Putting yourself down leaves you feeling discouraged and doesn't help you cope with problems or come up with solutions. A more effective approach is to re-frame the situation using one or more of the following suggestions:

  1. Understand how your past affects your present.
    Self-defeating thoughts sometimes come from experiences you had as a child. For example, if an older brother or sister said you were “dumb” often enough, you may have learned to believe it. If a teacher told you “you’ll never amount to much,” you may be fulfilling that prediction. It's worth comparing these old messages with the facts—identify some of the things you’ve learned and some of the successes you’ve had since you were a child. See Other Relevant Tips at the end of this article.

  2. Be specific.
    When you catch yourself thinking something like “I'm a failure,” look closely at the thought and be more specific. For example, did you fail or did your plan of action fail? Did you make mistakes that you could correct next time? If you tell yourself you’re a failure, you are less likely to try again. If you see your plan as the failure, you are more likely to change the plan, try again and succeed next time.

  3. Look at the evidence.
    Ask yourself what evidence there is to support your negative thought. For example, if you think you’re too old to go back to school, what evidence do you have that this is true? Is your belief based on myths like “You can't teach old dogs new tricks” or memories of negative school experiences? How much do you really know about what it’s like for adults to return to school? Have you talked to people who’ve gone back to school.

    Many adults discover that, because their perspective has changed and they've learned a lot since they were last in school, they do much better and enjoy school much more than they did when they were younger.

  4. Change negatives to positives.
    Write down your negative thoughts and rephrase them from a positive point of view.

    I can't do it. could become I've overcome difficulties before...
    When I set my mind to it, I usually do well...

    I should never have... could become Next time, I will...

    I'm no good at anything. could become I'm good at...

    What's the use? could become I won't let this stop me.
    Things can always get better...

  5. Practise your positives.
    Practise saying positive things about yourself, to yourself. For example, complete the following sentences.

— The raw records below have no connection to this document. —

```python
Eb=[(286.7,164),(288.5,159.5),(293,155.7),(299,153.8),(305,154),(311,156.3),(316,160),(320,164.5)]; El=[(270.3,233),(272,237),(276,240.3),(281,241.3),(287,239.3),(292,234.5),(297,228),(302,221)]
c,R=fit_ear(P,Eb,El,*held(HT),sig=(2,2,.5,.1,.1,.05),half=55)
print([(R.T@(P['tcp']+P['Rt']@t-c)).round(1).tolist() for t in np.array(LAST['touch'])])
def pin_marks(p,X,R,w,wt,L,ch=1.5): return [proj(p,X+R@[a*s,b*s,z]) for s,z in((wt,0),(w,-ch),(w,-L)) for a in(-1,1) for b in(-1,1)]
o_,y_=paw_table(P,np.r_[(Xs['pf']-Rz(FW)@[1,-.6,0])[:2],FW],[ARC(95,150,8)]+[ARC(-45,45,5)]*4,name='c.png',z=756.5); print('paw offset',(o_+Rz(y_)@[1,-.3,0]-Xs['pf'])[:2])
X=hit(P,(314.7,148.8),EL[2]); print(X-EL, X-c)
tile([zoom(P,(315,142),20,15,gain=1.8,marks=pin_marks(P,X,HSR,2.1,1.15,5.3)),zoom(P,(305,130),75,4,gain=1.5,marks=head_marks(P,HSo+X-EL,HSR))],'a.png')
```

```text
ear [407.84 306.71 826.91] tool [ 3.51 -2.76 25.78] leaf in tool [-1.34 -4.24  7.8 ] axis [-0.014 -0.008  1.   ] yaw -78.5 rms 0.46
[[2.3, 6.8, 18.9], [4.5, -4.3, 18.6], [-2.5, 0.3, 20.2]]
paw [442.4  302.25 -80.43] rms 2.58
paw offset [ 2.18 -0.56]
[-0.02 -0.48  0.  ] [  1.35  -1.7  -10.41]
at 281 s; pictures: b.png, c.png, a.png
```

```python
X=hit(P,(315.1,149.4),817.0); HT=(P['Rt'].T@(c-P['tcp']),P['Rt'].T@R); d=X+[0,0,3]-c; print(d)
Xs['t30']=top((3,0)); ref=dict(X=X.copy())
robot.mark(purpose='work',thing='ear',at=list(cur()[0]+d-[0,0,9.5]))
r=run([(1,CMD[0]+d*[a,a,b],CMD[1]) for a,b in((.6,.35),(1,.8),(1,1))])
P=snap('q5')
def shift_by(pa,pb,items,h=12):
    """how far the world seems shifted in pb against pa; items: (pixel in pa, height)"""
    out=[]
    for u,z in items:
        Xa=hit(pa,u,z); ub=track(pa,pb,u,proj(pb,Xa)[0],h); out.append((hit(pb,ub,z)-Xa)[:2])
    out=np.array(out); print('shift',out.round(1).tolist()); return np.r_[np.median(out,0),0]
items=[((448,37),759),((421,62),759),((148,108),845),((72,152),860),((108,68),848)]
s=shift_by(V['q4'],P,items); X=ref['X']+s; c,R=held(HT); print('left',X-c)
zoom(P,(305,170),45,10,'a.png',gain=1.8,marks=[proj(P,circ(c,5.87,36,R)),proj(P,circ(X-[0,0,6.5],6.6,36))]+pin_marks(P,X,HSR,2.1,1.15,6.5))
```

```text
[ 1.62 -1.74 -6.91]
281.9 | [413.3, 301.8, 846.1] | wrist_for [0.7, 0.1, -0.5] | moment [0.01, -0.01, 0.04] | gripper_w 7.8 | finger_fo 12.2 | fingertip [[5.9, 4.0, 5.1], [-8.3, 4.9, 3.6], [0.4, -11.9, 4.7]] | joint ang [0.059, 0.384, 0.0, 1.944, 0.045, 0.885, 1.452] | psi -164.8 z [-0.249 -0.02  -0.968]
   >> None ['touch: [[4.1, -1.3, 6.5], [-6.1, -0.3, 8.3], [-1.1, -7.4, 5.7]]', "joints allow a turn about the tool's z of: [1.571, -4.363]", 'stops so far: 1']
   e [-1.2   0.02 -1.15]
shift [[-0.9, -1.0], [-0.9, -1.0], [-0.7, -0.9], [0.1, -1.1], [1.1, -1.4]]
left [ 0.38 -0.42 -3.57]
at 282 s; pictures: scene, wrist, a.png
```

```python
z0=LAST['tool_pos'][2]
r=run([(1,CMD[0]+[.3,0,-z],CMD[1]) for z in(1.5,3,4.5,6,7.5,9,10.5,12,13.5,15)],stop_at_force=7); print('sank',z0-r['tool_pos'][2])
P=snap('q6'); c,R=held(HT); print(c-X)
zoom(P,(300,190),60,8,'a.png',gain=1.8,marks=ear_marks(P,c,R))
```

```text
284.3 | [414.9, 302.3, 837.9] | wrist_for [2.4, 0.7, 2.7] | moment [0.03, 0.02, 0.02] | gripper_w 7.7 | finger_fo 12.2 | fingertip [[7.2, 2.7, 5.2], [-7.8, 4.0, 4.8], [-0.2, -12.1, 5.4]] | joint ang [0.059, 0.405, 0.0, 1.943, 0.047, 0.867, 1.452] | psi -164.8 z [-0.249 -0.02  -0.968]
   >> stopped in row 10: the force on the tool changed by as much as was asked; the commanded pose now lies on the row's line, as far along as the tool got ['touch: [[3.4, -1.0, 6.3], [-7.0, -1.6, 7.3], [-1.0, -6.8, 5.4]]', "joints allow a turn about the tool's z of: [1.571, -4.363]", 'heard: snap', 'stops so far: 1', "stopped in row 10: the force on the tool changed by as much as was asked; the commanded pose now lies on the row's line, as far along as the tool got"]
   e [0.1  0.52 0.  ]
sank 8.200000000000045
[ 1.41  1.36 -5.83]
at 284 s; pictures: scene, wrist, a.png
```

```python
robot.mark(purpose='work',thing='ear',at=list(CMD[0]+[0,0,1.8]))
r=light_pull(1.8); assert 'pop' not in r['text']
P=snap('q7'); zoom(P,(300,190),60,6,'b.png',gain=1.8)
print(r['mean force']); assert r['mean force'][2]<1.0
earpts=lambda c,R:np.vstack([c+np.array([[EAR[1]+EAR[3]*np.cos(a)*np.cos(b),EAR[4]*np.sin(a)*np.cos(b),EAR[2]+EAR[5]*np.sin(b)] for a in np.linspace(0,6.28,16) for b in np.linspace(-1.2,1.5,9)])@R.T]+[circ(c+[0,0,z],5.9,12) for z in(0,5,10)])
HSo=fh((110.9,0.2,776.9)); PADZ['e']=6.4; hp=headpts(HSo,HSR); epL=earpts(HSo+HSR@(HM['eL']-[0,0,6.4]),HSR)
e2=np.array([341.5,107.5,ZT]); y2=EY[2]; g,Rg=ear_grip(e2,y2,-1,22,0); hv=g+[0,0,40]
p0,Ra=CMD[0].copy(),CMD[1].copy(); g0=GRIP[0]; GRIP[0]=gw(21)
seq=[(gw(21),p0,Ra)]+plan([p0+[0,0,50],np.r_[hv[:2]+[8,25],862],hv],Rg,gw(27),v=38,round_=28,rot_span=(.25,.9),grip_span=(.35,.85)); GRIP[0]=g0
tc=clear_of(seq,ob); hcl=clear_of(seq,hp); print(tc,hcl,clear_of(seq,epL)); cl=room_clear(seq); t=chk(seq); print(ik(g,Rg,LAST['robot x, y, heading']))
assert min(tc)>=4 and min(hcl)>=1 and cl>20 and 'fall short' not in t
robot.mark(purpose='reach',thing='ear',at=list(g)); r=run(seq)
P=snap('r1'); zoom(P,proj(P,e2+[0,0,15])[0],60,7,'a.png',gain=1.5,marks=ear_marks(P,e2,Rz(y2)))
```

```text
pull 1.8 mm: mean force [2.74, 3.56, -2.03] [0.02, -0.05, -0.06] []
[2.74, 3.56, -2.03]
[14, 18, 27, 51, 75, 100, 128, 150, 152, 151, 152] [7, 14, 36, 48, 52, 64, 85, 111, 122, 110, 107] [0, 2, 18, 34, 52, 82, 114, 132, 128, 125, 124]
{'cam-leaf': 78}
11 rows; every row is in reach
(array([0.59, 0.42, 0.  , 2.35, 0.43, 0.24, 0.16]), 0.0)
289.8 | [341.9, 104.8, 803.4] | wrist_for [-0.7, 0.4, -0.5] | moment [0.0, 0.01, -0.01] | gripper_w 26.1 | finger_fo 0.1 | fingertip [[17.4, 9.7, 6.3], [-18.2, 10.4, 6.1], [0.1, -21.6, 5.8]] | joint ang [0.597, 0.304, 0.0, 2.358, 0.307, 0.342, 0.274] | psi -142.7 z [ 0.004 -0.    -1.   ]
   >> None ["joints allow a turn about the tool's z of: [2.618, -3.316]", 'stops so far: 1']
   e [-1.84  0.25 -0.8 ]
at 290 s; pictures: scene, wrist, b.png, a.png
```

    • I feel really good when…
    • I was most successful when…
    • It made me feel good when someone told me that…
    • I am happy when…

  6. Create positives.
    • Identify what you can do, instead of focusing on what’s not possible. Spend time thinking about how to build on your strengths and improve on or get around your weaknesses—don't waste your time on regret and bitterness.

    • When you are concerned about an upcoming event, imagine yourself being confident and successful and getting what you want from the situation. Replay this mental movie frequently before the event.

    • Talk to people you respect who have a positive outlook. If you’re having trouble re-framing negative thoughts, ask them to help you.

    • Stay active to stay positive: walk, run, swim, do volunteer work. Activity will help you feel good about yourself.

Learning to re-frame negative thoughts and feelings takes time but as with most other skills, the more you practise, the better you get. Eventually you’ll notice that positive thoughts come easily and often to mind.